What we really need is someone to trace IE <--> IIS talking NTLM auth a bit
on  a  real site and see if it negotiates with every request or if it has a
higher level behaviour we should consider. 

> So what I started doing was just removing the session variable in my code
> right after it authenticates.  This seemed to slow things down, but this was
> just my observation and not real numbers.   If the SmbSession is just
> caching this, then my secondary cache is not needed.  (although it seems to
> work well)
> 
> NEED TO MOVE PARAMETERS FROM CONFIG FILE TO INIT PARAMS
> 
> When designing websites, you want to have all of the configuration in the
> server and web.xml config files.  This is what I have done.  init-param is a
> defined tag from the servlet spec.  You can see it in use in my web.xml file
> or you can look here http://www.caucho.com/resin/ref/filter-config.xtp  .
> using the -D startup option is crapy in my opinion.  A website will be more
> portable to application servers that may already be running and have an
> admin that doesn't want to restart the webserver.  This is me just being
> picky here.  I'm not trying to force anyone, but this is the way I'm doing
> it, I've rewritten the code, and I though I would share it with the group.
> Making an init-param for the file is ok, but not as good.  Something halfway
> would be deciding that the file will always be named <whatever> and exist in
> the WEB-INF directory of the application.  But then you just add one more
> file to put settings for the web application.
> 
> NOTE: I've only done the domainController variable.  I think that is all
> that I need.

Ahh, I see.
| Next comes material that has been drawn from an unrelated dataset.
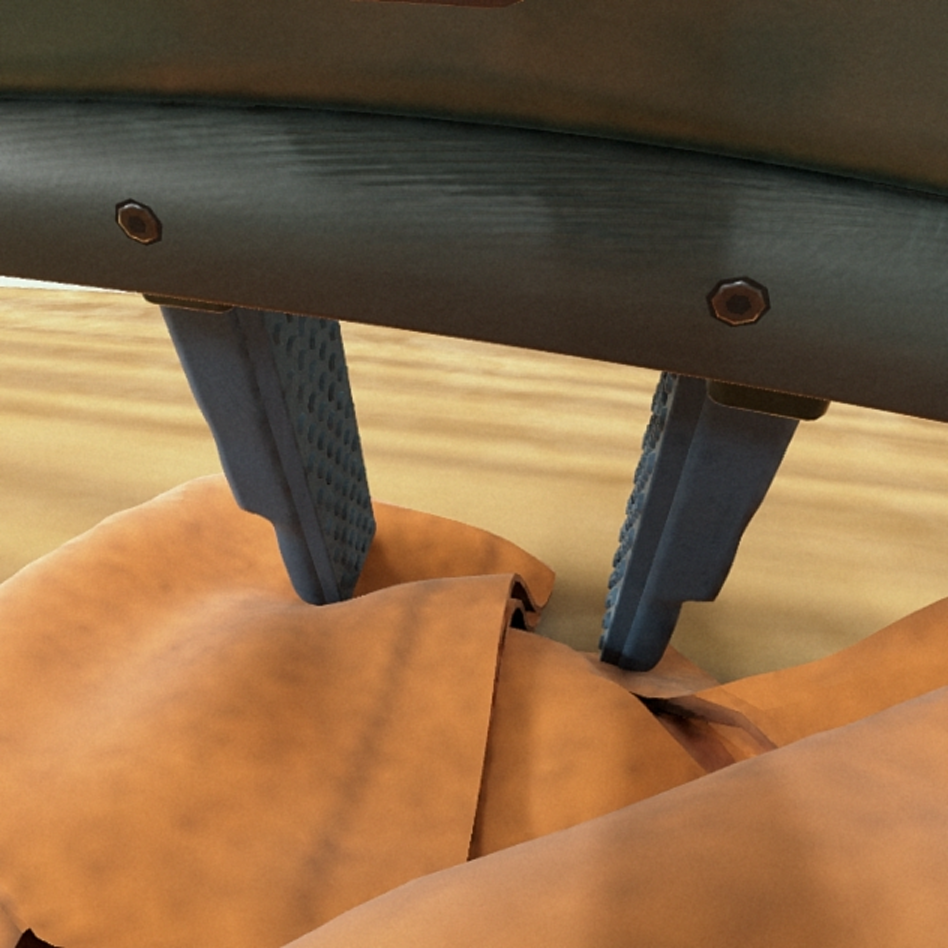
Much clearer ;-) I just didn't know what an init-param was. The
only  issue  I have is that jCIFS has many properties. In theory any number
of  them  may  need to be set. Perhaps I can make the top 5 init-parameters
and then have an additional check for "jcifs.prp" in the WEB-INF directory.

Q: How do you know from within your code where the WEB-INF directory is?
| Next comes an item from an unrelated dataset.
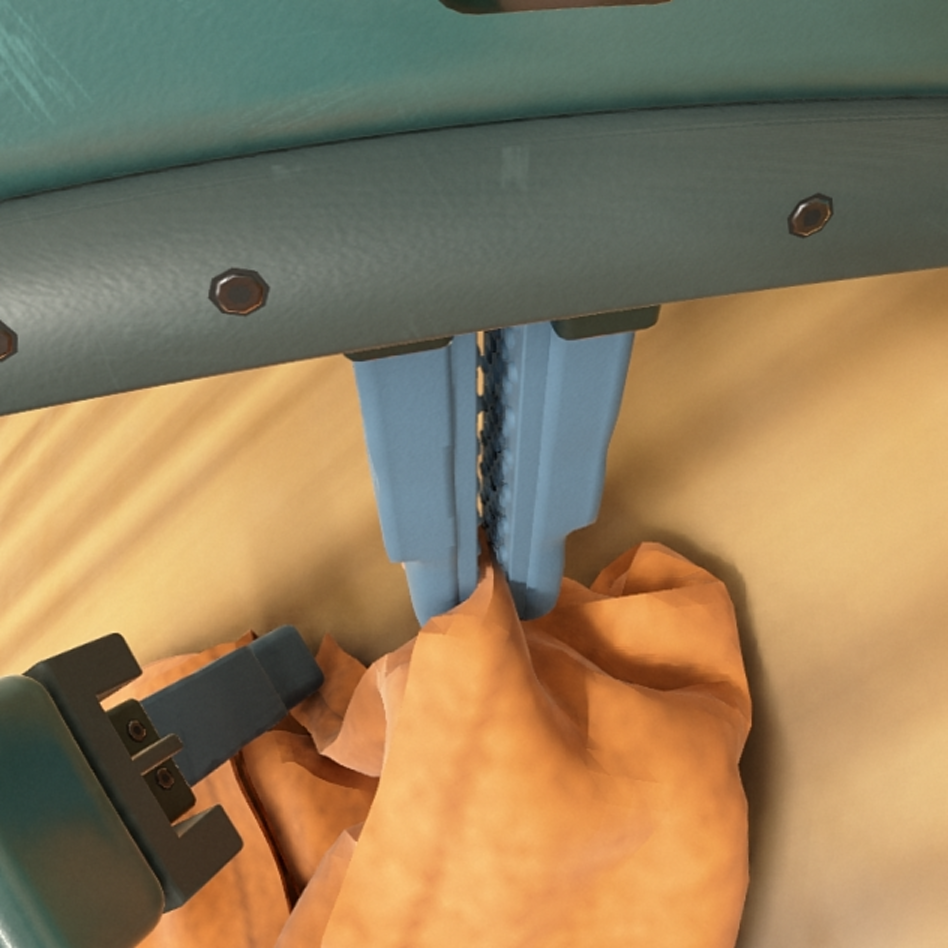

> NEEDS TO RUN OUTSIDE OF ACTUAL WEB CODE (servlet jsp htm).
> 
> Using the filter that I have created, a jsp file could look like this.
> 
> <%
> out.println(session.getAttribute("username"));
> %>
> 
> There would be no authentication code mixed in with the code to run the
> website.  There may be a different/better way of doing this with an
> authenticator see
> http://www.caucho.com/resin/ref/security.xtp#authentication , but I'm not
> sure that this is portable to other application servers.
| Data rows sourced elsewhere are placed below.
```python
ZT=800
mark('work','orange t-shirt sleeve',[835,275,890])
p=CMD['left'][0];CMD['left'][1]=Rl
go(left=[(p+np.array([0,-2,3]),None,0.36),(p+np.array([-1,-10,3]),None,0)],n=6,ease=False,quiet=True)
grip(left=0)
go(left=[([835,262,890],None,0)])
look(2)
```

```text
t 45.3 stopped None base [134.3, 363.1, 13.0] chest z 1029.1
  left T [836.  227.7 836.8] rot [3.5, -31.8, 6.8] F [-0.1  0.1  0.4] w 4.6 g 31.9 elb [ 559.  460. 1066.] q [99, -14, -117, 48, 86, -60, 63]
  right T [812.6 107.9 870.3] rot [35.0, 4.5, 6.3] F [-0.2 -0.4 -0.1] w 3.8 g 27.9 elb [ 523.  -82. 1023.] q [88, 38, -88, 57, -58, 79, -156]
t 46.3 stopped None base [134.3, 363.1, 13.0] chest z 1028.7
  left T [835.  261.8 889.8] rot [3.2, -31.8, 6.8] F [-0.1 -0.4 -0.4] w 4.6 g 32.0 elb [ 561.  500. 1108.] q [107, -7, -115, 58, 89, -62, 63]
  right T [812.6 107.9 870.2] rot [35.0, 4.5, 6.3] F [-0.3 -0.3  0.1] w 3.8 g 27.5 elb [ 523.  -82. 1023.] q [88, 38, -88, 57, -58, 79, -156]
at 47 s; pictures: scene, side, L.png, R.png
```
I'll leave the server specific stuff alone for a while. 

> Also, doing this as a filter allows admins to make sure that zip files
> aren't being downloaded by people who should not have access.  See the
> filter-mapping tag in web.xml file for the syntax.

I'm  a little shady on this (and JSP) but I'll look at your code. Hopefully
that will clear things up.

Q: If I have resin setup, am I ready to go to run JSPs? I never have before
(I don't think anyway). 

> 
> 
> HOW TO RUN MY CODE
> 
> download jcifs-0.7.0b.zip and copy what is under src into the
> <myapp>/WEB-INF/classes directory of your website.  Then just unzip my file
> into the WEB-INF directory and it will overwrite web.xml (have a backup) and
> it will overwrite jcifs/http/NtlmHttpSession.java and it will create my
> jcifs/http/NtlmHttpAuthenticator.java and LoginFilter.java.  This is all you
> need other that a test jsp file like the one above.
> 
> SUMMARY
> 
> I hope this helps clear things up.  Although I'm writing this at 1 am so I
> don't know how coherent this actually is.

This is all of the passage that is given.